Senin 02-03-2026,03:00 WIB
Reporter : Rian Sumeks
Editor : Rian Sumeks

Kotak P3K dasar harus berisi plester, perban, antiseptik, obat diare, obat pereda nyeri, masker, serta obat pribadi bagi anggota keluarga dengan kondisi khusus, termasuk anak-anak dan lansia. Termometer juga diperlukan untuk memantau kondisi kesehatan.

Perlengkapan kebersihan seperti sabun padat, tisu basah, pasta gigi, pembalut, dan hand sanitizer penting untuk mencegah infeksi, terutama dalam kondisi lingkungan padat atau lembap.

Dokumen dan Keuangan

Seluruh dokumen penting seperti KTP, Kartu Keluarga, akta kelahiran, kartu BPJS, serta surat penting lainnya perlu disalin dan dilaminasi atau disimpan dalam map plastik kedap air.
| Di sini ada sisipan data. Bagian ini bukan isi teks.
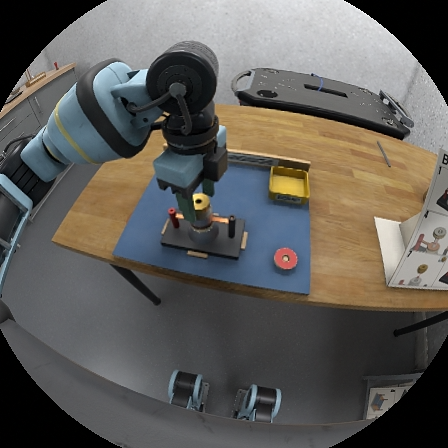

Ketersediaan uang tunai pecahan kecil senilai Rp500 ribu hingga Rp1 juta menjadi langkah antisipatif apabila sistem pembayaran digital terganggu. Kartu debit dengan saldo terisi juga dapat menjadi opsi cadangan.

Daftar kontak darurat, termasuk nomor keluarga inti, pengurus RT/RW, serta rumah sakit terdekat, harus dicetak dan disimpan secara fisik.

Perlengkapan Perlindungan Tambahan

Setiap anggota keluarga disarankan menyiapkan pakaian ganti berbahan cepat kering, jas hujan, dan selimut thermal tipis. Peluit dapat digunakan untuk memberi sinyal bantuan, sementara pisau lipat multifungsi, tali paracord, dan kantong sampah besar berguna untuk kebutuhan teknis darurat.

Lilin parafin dengan wadah aman serta lampu LED tenaga surya dapat menjadi alternatif penerangan tambahan.

Penyesuaian untuk Keluarga di Malang

Bagi keluarga yang tinggal di Malang, kondisi cuaca tropis lembap perlu menjadi pertimbangan. Gunakan tas ransel berbahan tahan air dan tambahkan silica gel untuk mencegah kelembapan merusak dokumen atau makanan. Pilih pakaian berbahan ringan, cepat kering, dan tidak mudah berjamur.

Tas siaga harus disimpan di lokasi mudah dijangkau, seperti dekat pintu utama, serta diperiksa secara berkala minimal setiap enam bulan untuk memastikan makanan belum kedaluwarsa, baterai masih berfungsi, dan perlengkapan tetap lengkap.

Kesiapsiagaan bukan bentuk kepanikan, melainkan langkah preventif menghadapi ketidakpastian. Dalam konteks krisis energi, kemandirian keluarga selama 72 jam pertama dapat menjadi penentu keselamatan sebelum sistem kembali stabil.